Using LookUp inside ForAll to check if value is in 2 separate collections.

I am trying to see if a certain value of a field is present in 2 separate collections.

 

For instance below, The app would first check if English is present in Collection 2, then if Maths if in Collection 2 and so on.. 

 

Collection 1:

ItemSpecialism
1English
2Maths
3Geography
4Computing

 

Collection 2:

ItemSpecialism
1History 
2Computing
3Physics
4Music

 

This is my current code:

 

 

ForAll(
    Collection1,
    If(
        IsBlank(
            LookUp(
                Collection2,
                Specialism.Id = ThisRecord.Specialism.Id
            )
        ),
        true,
        false
    )
);

 

After doing some digging I have found that using 'ThisRecord' within LookUp is probably the issue.

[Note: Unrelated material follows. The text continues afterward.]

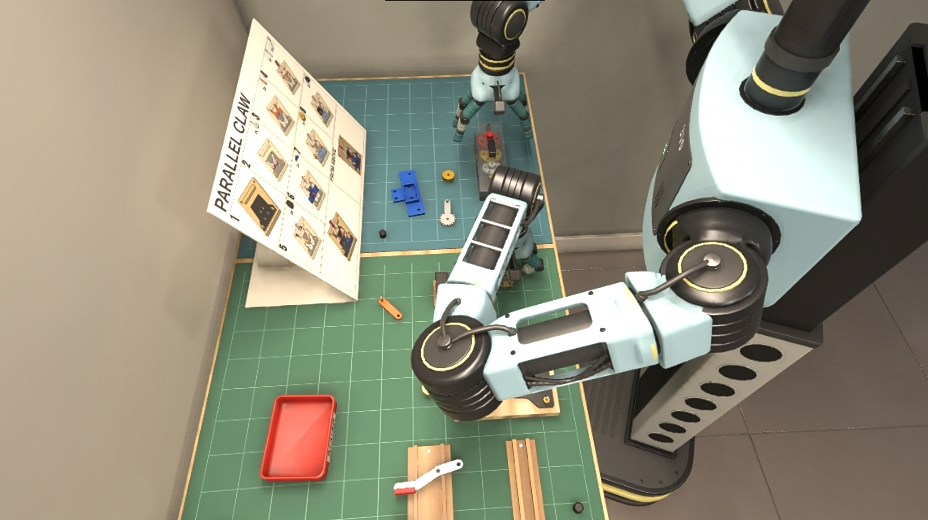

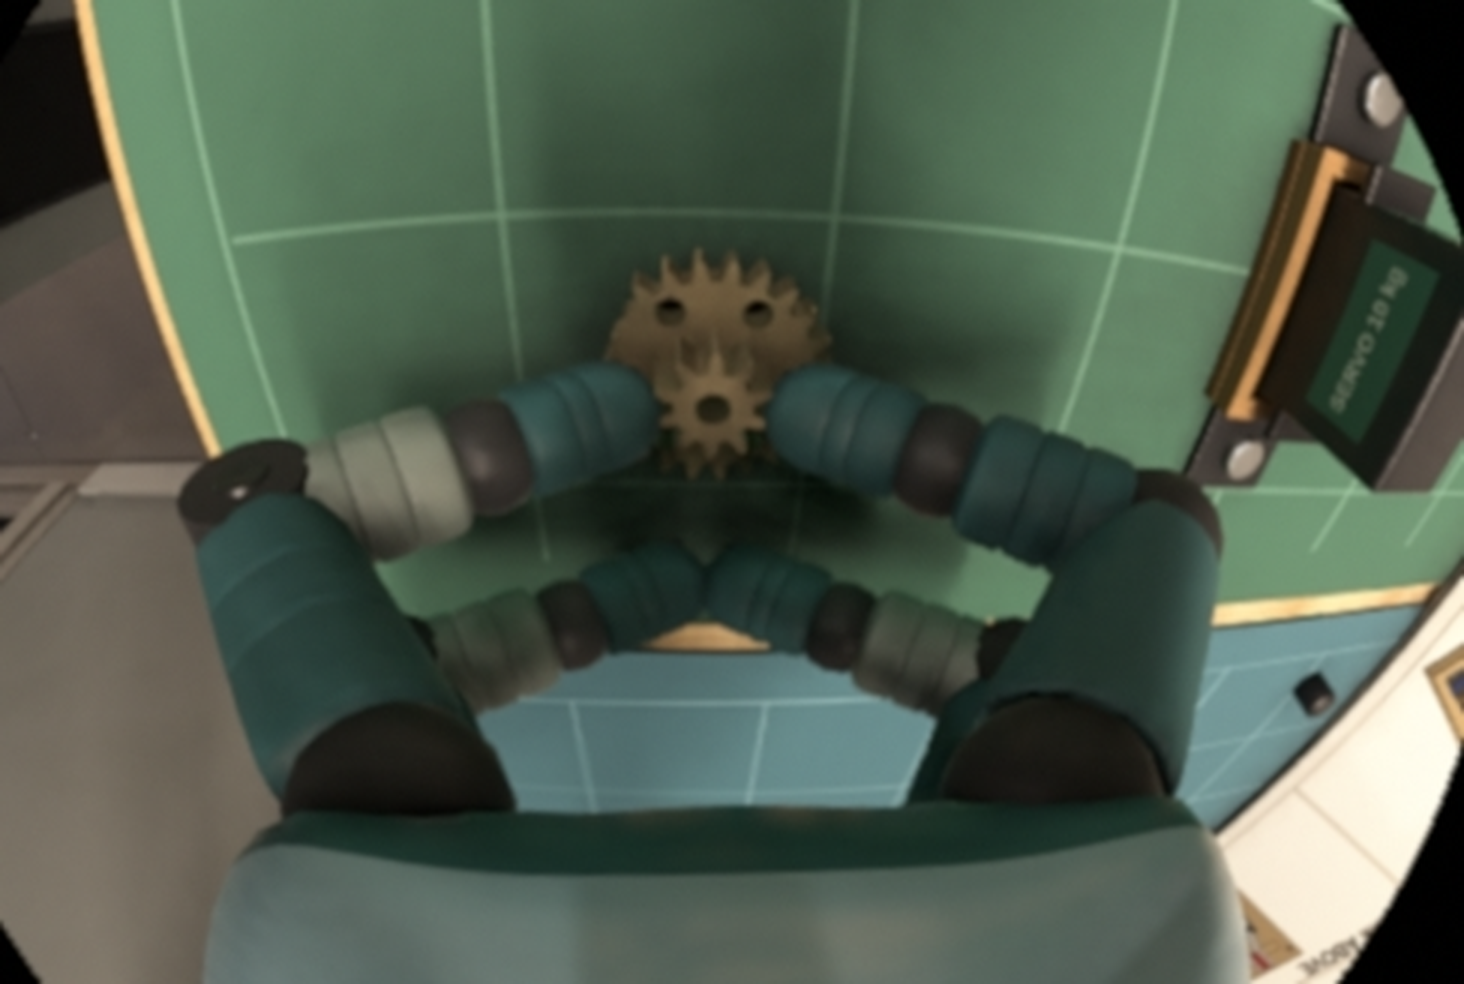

Most people seem to solve this by adding 'As' (in my case: ForAll(Collection 1 As _____)...) however I can't seem to get this to work either. 

 

Any help would be greatly appreciated.

8 REPLIES 8
RandyHayes
Super User
Super User

@anon23u9412 

What are you using this for?  What is the output of your ForAll table being applied to?  

As you have it now, you will result in a table of records with a Value column that is true or false.

 

So what is the comparison being used for?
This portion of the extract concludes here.